The prevalence of nocturnal biochemical hypoglycaemia--that is, blood glucose concentrations below 3 mmol/l (55 mg/100 ml)--was evaluated in a random sample of 58 insulin dependent diabetics receiving twice daily insulin. Seventeen patients had at least one blood glucose value below 3 mmol/l (55 mg/100 ml) and five a value below 2 mmol/l (36 mg/100 ml) during the night. Both bedtime (2300) and fasting morning (0700) blood glucose concentrations were significantly lower in the group with nocturnal hypoglycaemia compared with the group without (p less than 0.00001). If the bedtime blood glucose concentration was below 6 mmol/l (108 mg/100 ml) the risk of nocturnal hypoglycaemia was 80% (95% confidence limits 51-96%). If the bedtime blood glucose concentration was above 6 mmol/l the likelihood of hypoglycaemia not occurring during the night was 88% (74-96%).
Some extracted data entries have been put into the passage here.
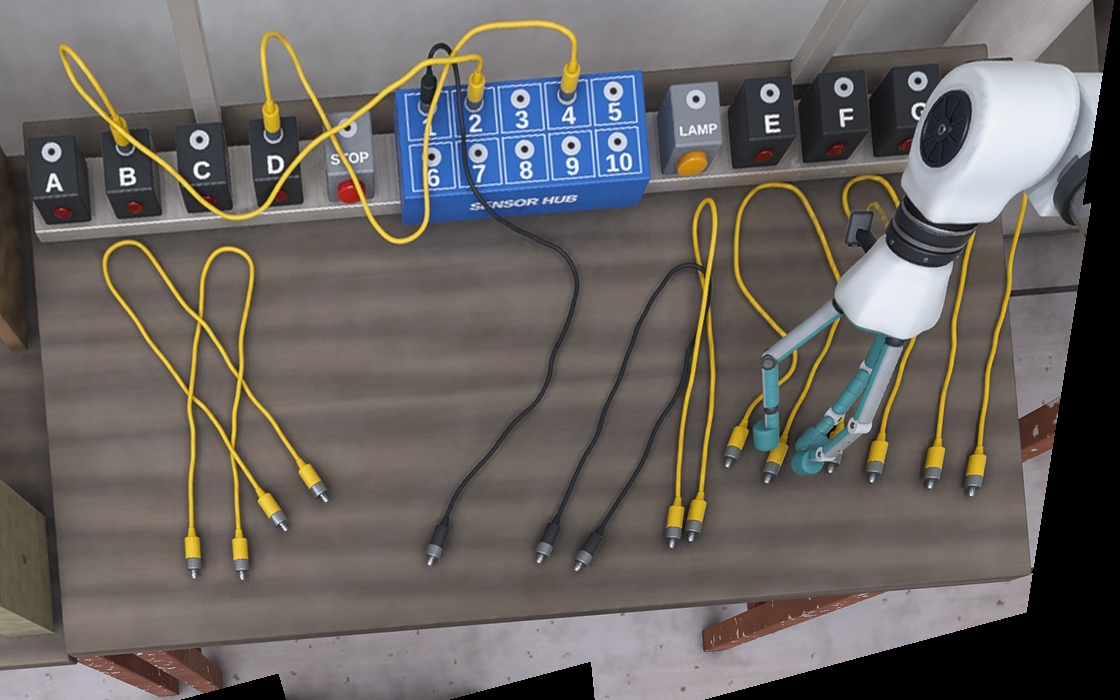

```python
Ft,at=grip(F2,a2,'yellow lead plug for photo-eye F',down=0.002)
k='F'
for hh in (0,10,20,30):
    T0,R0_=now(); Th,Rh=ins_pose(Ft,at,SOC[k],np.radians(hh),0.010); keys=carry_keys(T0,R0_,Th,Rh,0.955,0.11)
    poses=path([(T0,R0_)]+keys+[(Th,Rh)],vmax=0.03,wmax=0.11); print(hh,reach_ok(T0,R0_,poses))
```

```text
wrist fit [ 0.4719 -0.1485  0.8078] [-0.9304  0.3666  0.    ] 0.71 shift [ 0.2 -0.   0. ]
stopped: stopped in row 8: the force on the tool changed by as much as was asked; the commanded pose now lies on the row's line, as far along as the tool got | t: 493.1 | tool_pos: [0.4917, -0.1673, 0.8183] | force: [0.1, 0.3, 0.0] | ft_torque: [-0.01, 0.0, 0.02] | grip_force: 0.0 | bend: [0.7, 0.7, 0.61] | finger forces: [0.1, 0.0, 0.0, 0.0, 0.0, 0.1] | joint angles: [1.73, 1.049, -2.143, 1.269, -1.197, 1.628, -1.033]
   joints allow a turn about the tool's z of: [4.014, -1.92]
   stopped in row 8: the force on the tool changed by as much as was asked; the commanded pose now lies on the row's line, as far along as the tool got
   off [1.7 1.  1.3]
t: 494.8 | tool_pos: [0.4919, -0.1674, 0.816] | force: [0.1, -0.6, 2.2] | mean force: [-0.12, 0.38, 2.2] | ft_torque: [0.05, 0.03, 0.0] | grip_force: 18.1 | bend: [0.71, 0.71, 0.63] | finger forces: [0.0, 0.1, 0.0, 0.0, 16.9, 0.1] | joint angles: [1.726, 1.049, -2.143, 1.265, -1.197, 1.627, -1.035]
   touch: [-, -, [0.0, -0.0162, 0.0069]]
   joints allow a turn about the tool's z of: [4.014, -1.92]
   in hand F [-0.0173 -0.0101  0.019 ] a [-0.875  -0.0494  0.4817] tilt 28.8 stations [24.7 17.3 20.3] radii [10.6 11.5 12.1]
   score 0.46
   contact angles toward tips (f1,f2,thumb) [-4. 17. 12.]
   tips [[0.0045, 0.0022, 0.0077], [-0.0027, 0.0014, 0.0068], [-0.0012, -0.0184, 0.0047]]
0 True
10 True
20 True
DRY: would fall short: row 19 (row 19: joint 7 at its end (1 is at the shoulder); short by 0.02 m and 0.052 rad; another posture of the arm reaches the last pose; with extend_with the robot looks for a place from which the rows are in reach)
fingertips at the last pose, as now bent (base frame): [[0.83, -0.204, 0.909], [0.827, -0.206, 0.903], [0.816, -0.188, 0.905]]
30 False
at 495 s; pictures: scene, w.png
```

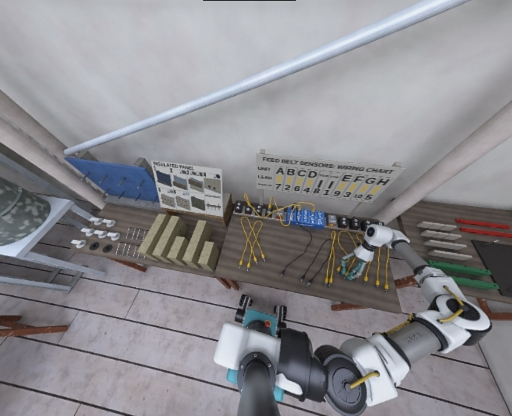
The mean glycosylated haemoglobin A1c (HbA1c) concentration in the group with nocturnal biochemical hypoglycaemia (8.2 (range 5.0-12.4)%) was significantly lower than that in the group without (9.4(7.0-14.2)%) (p less than 0.02). The prevalence of nocturnal hypoglycaemia in the patients receiving twice daily insulin (29%) was compared with that in 15 patients receiving thrice daily insulin (47%) and was not found to be significantly different. The likelihood of this risk being greater with thrice daily insulin was, however, 88%. No patient with nocturnal biochemical hypoglycaemia woke up during the night with symptomatic hypoglycaemia. Nocturnal biochemical hypoglycaemia is common during twice daily treatment with insulin, and low values of HbA1c might be associated with a higher risk of such hypoglycaemia. The blood glucose concentration at bedtime is a significant predictor of nocturnal biochemical hypoglycaemia, and HbA1c values might be of help in identifying patients at risk.